Through it all, Dunn stood still, a ghost beneath the wood. He didn’t move even when the thunder of hooves signaled the riders’ departure, heading back toward the same horizon from which they had emerged like a plague.
It was only at nightfall, when the first stars began to pierce the smoke-stained sky, that he found the courage to crawl out.
There he stood amidst the wreckage of his life, looking down at the ruin of the enterprise he was supposed to inherit. A life’s work, his father’s sweat and his mother’s hopes, all wasted in the span of a single afternoon.
Whatever a man could do in ten years, another may undo in ten minutes. He realised that now, just how fast a life could come down.

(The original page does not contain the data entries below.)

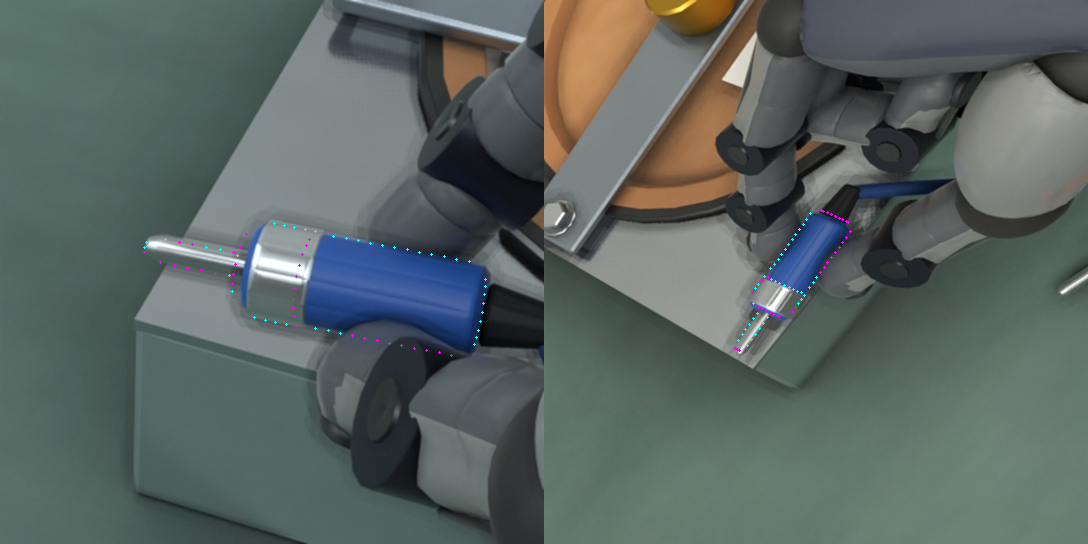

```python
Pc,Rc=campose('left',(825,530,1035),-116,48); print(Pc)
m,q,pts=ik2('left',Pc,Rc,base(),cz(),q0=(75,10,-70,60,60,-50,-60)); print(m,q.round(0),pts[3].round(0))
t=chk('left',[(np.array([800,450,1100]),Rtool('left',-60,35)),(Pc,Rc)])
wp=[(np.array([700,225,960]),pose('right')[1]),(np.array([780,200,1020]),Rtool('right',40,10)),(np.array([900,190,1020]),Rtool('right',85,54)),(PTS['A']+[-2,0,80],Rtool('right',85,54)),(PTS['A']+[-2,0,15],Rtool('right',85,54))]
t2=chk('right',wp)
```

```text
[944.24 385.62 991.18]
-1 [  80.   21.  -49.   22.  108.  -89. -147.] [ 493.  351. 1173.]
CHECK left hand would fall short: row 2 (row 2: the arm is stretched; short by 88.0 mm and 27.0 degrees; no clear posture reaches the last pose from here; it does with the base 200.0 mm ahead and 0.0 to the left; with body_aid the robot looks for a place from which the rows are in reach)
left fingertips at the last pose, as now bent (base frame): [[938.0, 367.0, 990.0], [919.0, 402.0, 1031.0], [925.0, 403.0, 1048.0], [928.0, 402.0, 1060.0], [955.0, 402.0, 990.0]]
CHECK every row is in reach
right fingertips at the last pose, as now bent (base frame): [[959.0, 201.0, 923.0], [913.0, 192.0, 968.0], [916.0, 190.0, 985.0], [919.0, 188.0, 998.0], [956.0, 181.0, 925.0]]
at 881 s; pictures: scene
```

He looked down at the soaked, soiled herald of Yarzat, the thing that was supposed to protect them.The image which his father treated with so much reverence. He knelt and grasped it, feeling the wetness of it coming from the piss of his father’s killer. He didn’t cry.
Of that at least he was proud.He was a man now.
Even when he wondered why his father held so much regard for a piece of cloth...he did not cry.
He was an adult; his father had told him so. And adults didn’t cry, even though Father did bawl like a child in his last moments....
He raised his head and looked down the long, empty road. He didn’t know where he was going, but as he clutched the ruined bird to his chest, he knew he was no longer the boy of that morning.
And so, clasping the piss-soaked falcon, he set himself on the road, and this time he held no song on his tongue.